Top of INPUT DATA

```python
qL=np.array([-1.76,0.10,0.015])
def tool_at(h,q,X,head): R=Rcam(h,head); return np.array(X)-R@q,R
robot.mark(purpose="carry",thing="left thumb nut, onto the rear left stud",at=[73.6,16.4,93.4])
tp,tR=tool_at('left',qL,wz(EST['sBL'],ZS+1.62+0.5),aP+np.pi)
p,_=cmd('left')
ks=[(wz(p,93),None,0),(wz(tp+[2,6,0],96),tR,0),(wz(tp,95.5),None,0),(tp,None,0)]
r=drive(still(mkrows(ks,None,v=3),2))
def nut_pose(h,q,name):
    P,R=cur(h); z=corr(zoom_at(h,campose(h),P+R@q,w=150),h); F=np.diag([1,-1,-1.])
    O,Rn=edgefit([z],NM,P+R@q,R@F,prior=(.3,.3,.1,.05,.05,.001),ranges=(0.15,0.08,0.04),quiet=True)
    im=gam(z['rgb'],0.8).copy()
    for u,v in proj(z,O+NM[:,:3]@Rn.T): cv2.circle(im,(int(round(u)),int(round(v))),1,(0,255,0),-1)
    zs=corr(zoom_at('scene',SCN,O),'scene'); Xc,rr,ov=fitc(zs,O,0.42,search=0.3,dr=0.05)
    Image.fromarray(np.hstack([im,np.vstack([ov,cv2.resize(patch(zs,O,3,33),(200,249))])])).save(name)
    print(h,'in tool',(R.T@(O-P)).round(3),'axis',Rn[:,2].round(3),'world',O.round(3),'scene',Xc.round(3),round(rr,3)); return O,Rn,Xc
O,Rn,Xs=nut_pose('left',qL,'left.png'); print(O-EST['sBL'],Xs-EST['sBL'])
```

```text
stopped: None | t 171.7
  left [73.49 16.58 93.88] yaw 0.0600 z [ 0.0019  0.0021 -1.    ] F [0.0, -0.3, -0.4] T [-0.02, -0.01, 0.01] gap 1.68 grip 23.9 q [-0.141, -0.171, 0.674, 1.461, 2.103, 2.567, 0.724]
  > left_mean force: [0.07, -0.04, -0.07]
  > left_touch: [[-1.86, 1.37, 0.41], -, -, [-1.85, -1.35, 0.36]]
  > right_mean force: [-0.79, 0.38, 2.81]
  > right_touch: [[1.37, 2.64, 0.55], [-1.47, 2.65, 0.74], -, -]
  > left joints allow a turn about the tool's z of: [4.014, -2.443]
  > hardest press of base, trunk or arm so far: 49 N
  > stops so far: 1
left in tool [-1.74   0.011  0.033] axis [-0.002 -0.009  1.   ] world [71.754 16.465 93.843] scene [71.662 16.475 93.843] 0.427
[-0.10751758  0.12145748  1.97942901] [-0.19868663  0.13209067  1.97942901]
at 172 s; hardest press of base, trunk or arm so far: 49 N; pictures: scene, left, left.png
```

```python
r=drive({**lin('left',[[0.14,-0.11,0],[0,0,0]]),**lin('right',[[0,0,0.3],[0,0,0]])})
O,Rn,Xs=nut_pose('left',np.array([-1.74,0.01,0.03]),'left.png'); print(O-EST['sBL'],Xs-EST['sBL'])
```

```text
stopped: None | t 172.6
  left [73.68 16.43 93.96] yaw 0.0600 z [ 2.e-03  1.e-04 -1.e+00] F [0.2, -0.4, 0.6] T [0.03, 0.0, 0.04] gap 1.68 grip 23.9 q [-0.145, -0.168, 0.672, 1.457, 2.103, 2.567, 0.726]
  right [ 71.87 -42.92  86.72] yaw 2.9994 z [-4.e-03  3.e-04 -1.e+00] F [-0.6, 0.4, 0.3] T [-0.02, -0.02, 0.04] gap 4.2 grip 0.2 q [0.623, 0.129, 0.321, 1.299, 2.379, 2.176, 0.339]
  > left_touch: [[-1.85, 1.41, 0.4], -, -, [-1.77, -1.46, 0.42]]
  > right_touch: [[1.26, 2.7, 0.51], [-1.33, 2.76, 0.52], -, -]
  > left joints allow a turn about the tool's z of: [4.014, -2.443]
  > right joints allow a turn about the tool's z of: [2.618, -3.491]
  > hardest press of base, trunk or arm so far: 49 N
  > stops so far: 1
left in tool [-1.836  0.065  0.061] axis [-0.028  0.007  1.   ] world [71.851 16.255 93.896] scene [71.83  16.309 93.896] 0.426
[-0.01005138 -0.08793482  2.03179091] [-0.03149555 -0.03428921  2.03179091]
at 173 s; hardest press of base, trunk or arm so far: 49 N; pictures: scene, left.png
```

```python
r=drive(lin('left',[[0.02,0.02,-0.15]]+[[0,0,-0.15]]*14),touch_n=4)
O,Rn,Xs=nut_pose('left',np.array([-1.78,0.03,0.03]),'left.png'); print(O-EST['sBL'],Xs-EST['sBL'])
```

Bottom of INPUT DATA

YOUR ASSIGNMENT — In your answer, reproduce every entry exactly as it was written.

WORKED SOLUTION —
```python
qL=np.array([-1.76,0.10,0.015])
def tool_at(h,q,X,head): R=Rcam(h,head); return np.array(X)-R@q,R
robot.mark(purpose="carry",thing="left thumb nut, onto the rear left stud",at=[73.6,16.4,93.4])
tp,tR=tool_at('left',qL,wz(EST['sBL'],ZS+1.62+0.5),aP+np.pi)
p,_=cmd('left')
ks=[(wz(p,93),None,0),(wz(tp+[2,6,0],96),tR,0),(wz(tp,95.5),None,0),(tp,None,0)]
r=drive(still(mkrows(ks,None,v=3),2))
def nut_pose(h,q,name):
    P,R=cur(h); z=corr(zoom_at(h,campose(h),P+R@q,w=150),h); F=np.diag([1,-1,-1.])
    O,Rn=edgefit([z],NM,P+R@q,R@F,prior=(.3,.3,.1,.05,.05,.001),ranges=(0.15,0.08,0.04),quiet=True)
    im=gam(z['rgb'],0.8).copy()
    for u,v in proj(z,O+NM[:,:3]@Rn.T): cv2.circle(im,(int(round(u)),int(round(v))),1,(0,255,0),-1)
    zs=corr(zoom_at('scene',SCN,O),'scene'); Xc,rr,ov=fitc(zs,O,0.42,search=0.3,dr=0.05)
    Image.fromarray(np.hstack([im,np.vstack([ov,cv2.resize(patch(zs,O,3,33),(200,249))])])).save(name)
    print(h,'in tool',(R.T@(O-P)).round(3),'axis',Rn[:,2].round(3),'world',O.round(3),'scene',Xc.round(3),round(rr,3)); return O,Rn,Xc
O,Rn,Xs=nut_pose('left',qL,'left.png'); print(O-EST['sBL'],Xs-EST['sBL'])
```

```text
stopped: None | t 171.7
  left [73.49 16.58 93.88] yaw 0.0600 z [ 0.0019  0.0021 -1.    ] F [0.0, -0.3, -0.4] T [-0.02, -0.01, 0.01] gap 1.68 grip 23.9 q [-0.141, -0.171, 0.674, 1.461, 2.103, 2.567, 0.724]
  > left_mean force: [0.07, -0.04, -0.07]
  > left_touch: [[-1.86, 1.37, 0.41], -, -, [-1.85, -1.35, 0.36]]
  > right_mean force: [-0.79, 0.38, 2.81]
  > right_touch: [[1.37, 2.64, 0.55], [-1.47, 2.65, 0.74], -, -]
  > left joints allow a turn about the tool's z of: [4.014, -2.443]
  > hardest press of base, trunk or arm so far: 49 N
  > stops so far: 1
left in tool [-1.74   0.011  0.033] axis [-0.002 -0.009  1.   ] world [71.754 16.465 93.843] scene [71.662 16.475 93.843] 0.427
[-0.10751758  0.12145748  1.97942901] [-0.19868663  0.13209067  1.97942901]
at 172 s; hardest press of base, trunk or arm so far: 49 N; pictures: scene, left, left.png
```

```python
r=drive({**lin('left',[[0.14,-0.11,0],[0,0,0]]),**lin('right',[[0,0,0.3],[0,0,0]])})
O,Rn,Xs=nut_pose('left',np.array([-1.74,0.01,0.03]),'left.png'); print(O-EST['sBL'],Xs-EST['sBL'])
```

```text
stopped: None | t 172.6
  left [73.68 16.43 93.96] yaw 0.0600 z [ 2.e-03  1.e-04 -1.e+00] F [0.2, -0.4, 0.6] T [0.03, 0.0, 0.04] gap 1.68 grip 23.9 q [-0.145, -0.168, 0.672, 1.457, 2.103, 2.567, 0.726]
  right [ 71.87 -42.92  86.72] yaw 2.9994 z [-4.e-03  3.e-04 -1.e+00] F [-0.6, 0.4, 0.3] T [-0.02, -0.02, 0.04] gap 4.2 grip 0.2 q [0.623, 0.129, 0.321, 1.299, 2.379, 2.176, 0.339]
  > left_touch: [[-1.85, 1.41, 0.4], -, -, [-1.77, -1.46, 0.42]]
  > right_touch: [[1.26, 2.7, 0.51], [-1.33, 2.76, 0.52], -, -]
  > left joints allow a turn about the tool's z of: [4.014, -2.443]
  > right joints allow a turn about the tool's z of: [2.618, -3.491]
  > hardest press of base, trunk or arm so far: 49 N
  > stops so far: 1
left in tool [-1.836  0.065  0.061] axis [-0.028  0.007  1.   ] world [71.851 16.255 93.896] scene [71.83  16.309 93.896] 0.426
[-0.01005138 -0.08793482  2.03179091] [-0.03149555 -0.03428921  2.03179091]
at 173 s; hardest press of base, trunk or arm so far: 49 N; pictures: scene, left.png
```

```python
r=drive(lin('left',[[0.02,0.02,-0.15]]+[[0,0,-0.15]]*14),touch_n=4)
O,Rn,Xs=nut_pose('left',np.array([-1.78,0.03,0.03]),'left.png'); print(O-EST['sBL'],Xs-EST['sBL'])
```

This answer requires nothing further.